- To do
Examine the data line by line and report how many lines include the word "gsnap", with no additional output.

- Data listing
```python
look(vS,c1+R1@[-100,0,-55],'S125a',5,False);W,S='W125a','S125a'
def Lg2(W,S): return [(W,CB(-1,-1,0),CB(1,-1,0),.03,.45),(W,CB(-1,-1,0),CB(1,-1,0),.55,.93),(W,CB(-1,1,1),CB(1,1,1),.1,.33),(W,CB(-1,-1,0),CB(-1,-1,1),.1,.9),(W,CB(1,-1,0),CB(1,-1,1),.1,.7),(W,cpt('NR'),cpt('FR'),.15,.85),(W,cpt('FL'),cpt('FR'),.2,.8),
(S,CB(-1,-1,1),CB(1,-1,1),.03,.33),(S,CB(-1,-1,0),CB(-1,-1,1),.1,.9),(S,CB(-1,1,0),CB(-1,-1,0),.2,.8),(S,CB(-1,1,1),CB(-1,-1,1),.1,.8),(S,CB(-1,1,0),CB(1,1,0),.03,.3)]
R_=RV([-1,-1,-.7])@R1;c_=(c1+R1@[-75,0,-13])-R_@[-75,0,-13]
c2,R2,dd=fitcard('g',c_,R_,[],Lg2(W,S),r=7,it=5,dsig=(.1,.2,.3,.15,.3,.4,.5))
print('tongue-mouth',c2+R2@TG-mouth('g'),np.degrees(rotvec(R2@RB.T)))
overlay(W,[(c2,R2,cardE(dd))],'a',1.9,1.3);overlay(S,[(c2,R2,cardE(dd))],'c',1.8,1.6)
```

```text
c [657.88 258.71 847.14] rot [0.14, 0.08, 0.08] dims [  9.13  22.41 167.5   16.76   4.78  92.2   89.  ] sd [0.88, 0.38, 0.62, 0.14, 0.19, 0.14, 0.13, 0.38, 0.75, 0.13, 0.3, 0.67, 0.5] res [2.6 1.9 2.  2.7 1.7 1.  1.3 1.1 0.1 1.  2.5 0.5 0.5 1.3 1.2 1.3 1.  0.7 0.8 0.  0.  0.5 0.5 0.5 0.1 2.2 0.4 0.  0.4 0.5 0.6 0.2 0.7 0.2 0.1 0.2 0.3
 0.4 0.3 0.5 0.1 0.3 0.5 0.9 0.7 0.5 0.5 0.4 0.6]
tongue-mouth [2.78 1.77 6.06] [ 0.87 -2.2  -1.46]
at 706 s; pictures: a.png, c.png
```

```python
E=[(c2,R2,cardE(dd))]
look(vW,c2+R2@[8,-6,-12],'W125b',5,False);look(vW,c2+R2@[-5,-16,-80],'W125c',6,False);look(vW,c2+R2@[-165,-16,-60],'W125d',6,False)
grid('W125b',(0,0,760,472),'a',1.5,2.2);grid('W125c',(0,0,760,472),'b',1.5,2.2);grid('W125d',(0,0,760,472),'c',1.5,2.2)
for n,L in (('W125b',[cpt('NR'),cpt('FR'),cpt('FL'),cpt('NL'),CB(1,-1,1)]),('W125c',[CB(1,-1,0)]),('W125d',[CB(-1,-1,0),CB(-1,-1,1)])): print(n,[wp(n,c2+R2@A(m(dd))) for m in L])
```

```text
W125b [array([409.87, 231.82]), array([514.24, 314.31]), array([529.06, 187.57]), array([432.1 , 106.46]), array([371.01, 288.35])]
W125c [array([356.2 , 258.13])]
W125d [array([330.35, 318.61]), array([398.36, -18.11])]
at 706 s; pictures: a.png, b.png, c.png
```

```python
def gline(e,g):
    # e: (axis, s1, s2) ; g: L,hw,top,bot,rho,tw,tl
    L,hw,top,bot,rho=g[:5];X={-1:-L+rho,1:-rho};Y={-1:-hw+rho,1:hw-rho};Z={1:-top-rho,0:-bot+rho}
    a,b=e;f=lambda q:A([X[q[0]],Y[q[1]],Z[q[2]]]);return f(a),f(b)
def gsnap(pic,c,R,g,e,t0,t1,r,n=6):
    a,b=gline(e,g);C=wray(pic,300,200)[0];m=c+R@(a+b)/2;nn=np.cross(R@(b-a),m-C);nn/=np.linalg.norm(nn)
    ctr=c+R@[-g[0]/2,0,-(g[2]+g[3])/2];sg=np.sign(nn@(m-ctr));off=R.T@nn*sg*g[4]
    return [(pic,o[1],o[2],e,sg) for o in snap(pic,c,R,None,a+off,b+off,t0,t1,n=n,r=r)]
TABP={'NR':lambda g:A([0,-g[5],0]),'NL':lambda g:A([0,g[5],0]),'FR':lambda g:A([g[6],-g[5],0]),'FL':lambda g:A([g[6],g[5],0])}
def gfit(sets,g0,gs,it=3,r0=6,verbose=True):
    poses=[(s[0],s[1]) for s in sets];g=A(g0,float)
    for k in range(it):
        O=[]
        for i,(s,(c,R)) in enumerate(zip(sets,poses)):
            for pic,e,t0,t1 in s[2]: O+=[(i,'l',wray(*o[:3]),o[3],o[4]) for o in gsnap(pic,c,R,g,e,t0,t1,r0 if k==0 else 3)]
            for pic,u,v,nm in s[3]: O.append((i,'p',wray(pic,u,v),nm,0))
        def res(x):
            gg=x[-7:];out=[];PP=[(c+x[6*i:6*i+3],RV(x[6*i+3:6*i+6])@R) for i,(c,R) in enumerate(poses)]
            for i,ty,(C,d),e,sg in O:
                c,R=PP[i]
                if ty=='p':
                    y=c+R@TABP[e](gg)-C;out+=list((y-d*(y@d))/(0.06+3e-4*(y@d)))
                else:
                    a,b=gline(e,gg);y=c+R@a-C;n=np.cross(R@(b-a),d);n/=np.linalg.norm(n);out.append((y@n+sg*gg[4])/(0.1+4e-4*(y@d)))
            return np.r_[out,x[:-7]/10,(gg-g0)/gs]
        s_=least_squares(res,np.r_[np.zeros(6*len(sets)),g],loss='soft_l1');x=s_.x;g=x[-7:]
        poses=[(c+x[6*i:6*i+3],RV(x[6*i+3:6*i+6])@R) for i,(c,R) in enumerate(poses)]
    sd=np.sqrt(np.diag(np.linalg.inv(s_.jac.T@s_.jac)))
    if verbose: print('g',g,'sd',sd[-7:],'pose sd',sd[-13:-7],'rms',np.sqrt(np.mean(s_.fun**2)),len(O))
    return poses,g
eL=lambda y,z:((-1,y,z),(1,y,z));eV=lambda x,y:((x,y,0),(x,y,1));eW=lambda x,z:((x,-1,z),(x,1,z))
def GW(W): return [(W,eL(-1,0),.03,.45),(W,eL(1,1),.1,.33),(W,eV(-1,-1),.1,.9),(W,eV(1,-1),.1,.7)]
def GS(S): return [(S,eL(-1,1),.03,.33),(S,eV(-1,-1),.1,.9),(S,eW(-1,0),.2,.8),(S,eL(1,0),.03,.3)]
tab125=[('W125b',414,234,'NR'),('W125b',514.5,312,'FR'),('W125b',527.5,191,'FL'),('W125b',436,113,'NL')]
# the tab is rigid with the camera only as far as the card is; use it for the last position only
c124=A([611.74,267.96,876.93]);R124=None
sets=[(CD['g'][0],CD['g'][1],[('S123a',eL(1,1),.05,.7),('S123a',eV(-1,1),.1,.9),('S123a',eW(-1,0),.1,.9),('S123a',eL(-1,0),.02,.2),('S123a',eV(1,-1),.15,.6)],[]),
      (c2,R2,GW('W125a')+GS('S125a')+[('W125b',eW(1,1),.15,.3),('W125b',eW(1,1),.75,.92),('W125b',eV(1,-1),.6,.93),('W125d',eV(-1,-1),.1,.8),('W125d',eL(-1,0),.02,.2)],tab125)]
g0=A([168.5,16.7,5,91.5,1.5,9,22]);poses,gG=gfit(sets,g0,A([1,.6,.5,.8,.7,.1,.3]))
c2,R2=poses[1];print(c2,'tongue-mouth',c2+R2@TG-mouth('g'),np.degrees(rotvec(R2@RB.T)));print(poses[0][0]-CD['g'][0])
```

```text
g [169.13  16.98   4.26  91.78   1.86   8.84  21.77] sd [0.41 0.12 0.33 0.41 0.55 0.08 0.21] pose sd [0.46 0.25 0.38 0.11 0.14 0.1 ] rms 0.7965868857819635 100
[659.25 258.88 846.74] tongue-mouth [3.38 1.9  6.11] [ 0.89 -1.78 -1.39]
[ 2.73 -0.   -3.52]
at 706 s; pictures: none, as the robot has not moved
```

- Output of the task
2